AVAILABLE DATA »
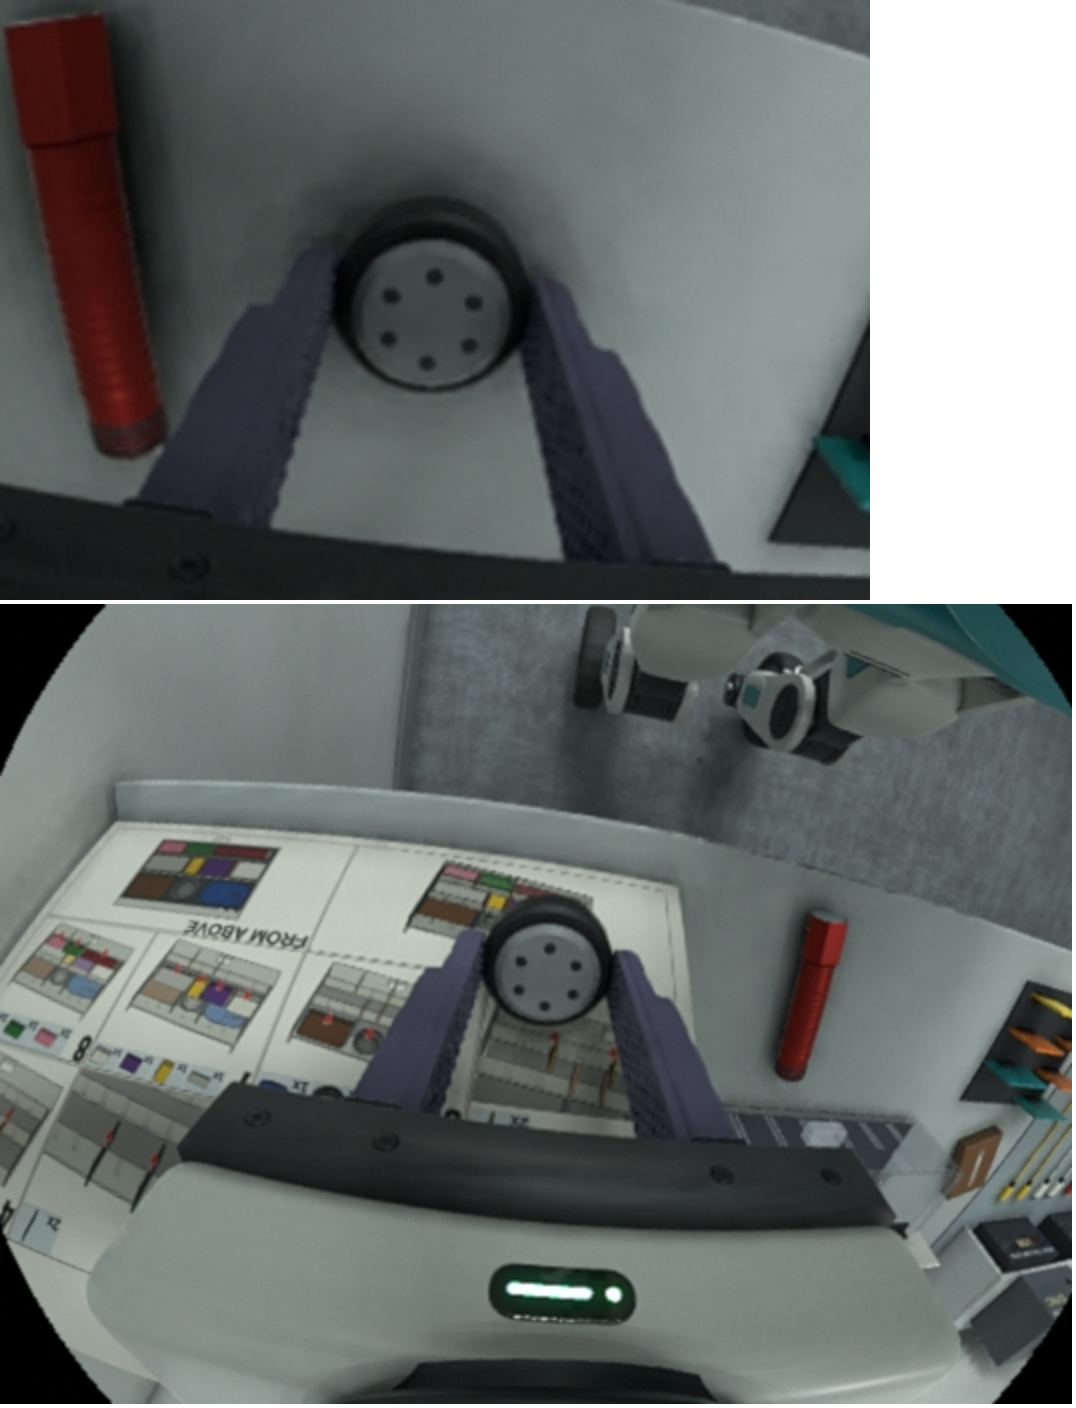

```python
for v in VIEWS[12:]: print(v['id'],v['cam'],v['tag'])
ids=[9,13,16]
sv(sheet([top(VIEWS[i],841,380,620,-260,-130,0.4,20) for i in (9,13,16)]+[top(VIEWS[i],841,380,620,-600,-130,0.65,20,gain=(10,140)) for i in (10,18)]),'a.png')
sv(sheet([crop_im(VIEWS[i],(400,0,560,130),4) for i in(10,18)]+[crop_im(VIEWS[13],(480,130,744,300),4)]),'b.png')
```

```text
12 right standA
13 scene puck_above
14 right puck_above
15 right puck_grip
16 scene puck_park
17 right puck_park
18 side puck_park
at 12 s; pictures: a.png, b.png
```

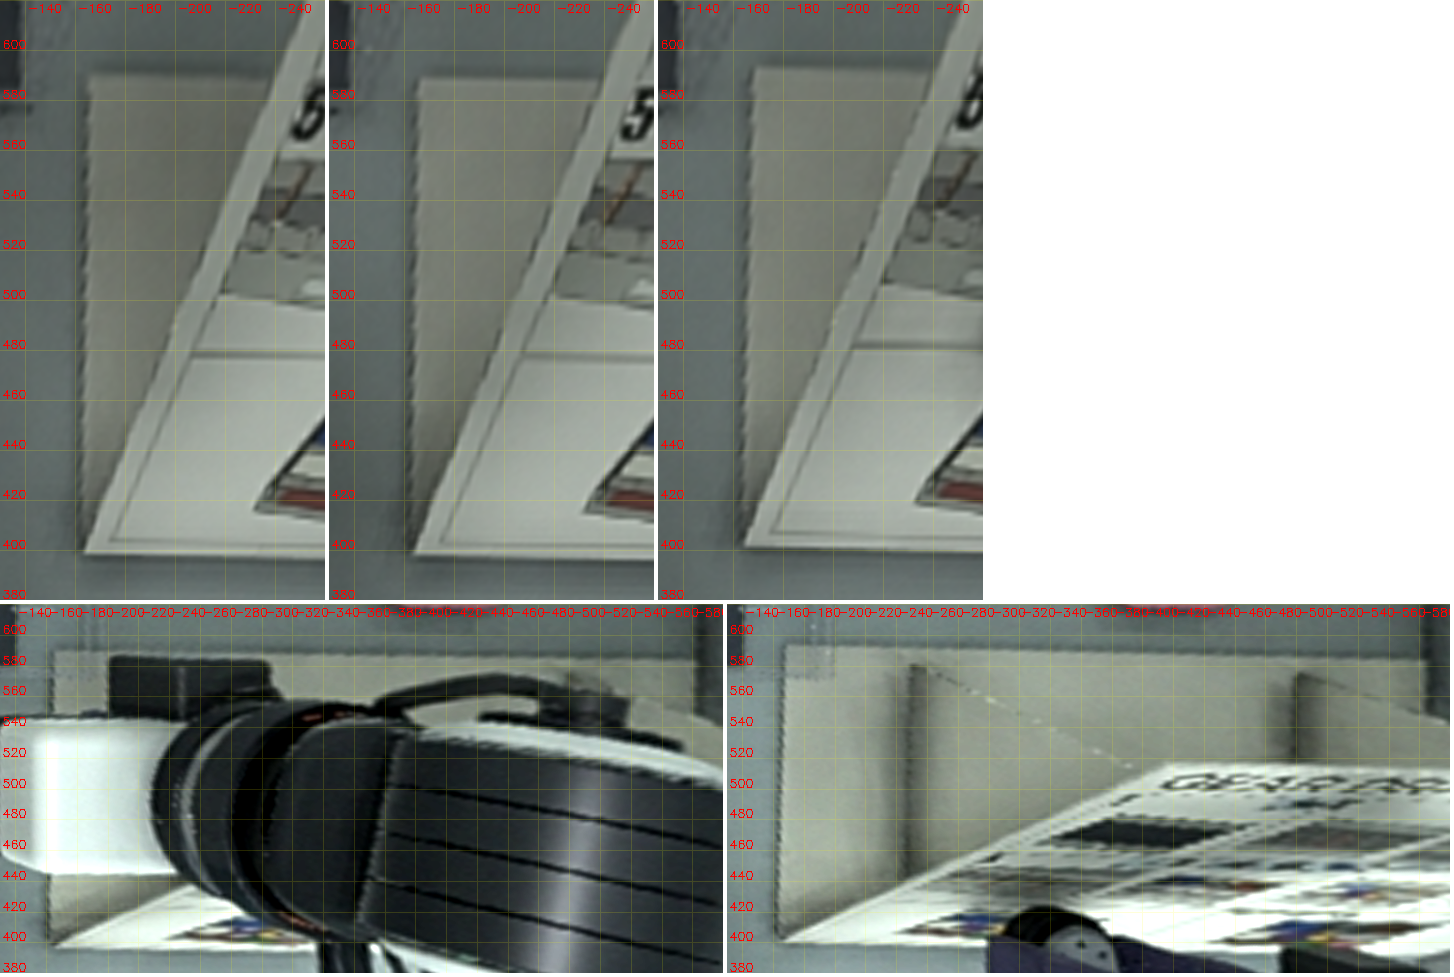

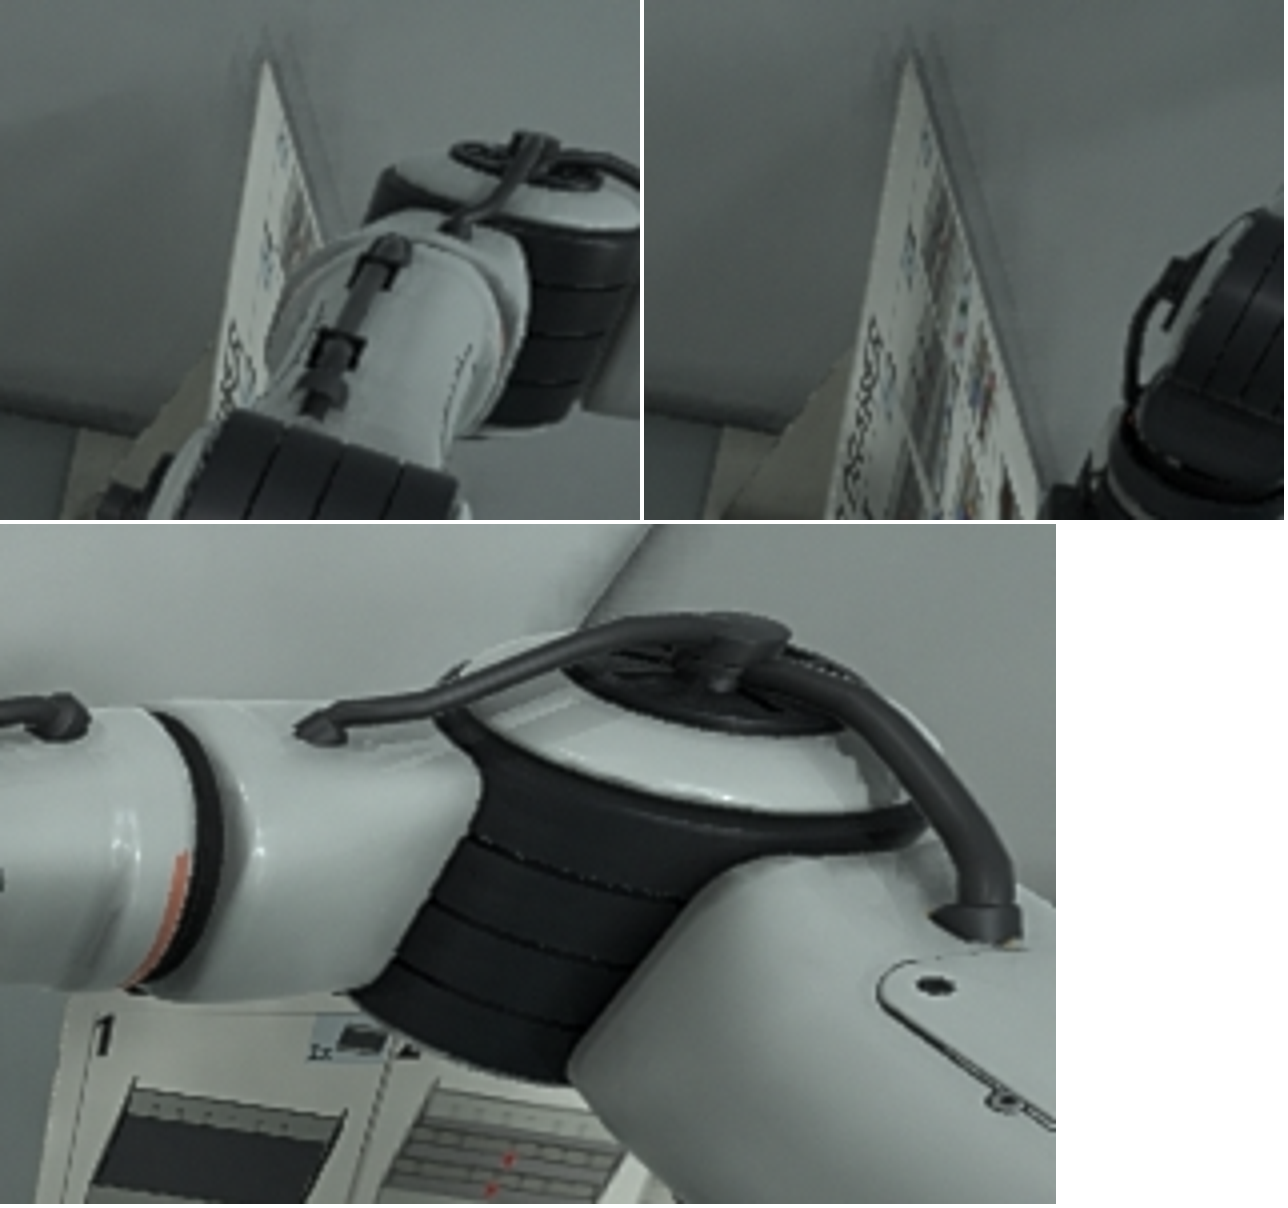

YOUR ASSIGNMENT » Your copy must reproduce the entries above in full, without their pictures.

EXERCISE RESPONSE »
```python
for v in VIEWS[12:]: print(v['id'],v['cam'],v['tag'])
ids=[9,13,16]
sv(sheet([top(VIEWS[i],841,380,620,-260,-130,0.4,20) for i in (9,13,16)]+[top(VIEWS[i],841,380,620,-600,-130,0.65,20,gain=(10,140)) for i in (10,18)]),'a.png')
sv(sheet([crop_im(VIEWS[i],(400,0,560,130),4) for i in(10,18)]+[crop_im(VIEWS[13],(480,130,744,300),4)]),'b.png')
```

```text
12 right standA
13 scene puck_above
14 right puck_above
15 right puck_grip
16 scene puck_park
17 right puck_park
18 side puck_park
at 12 s; pictures: a.png, b.png
```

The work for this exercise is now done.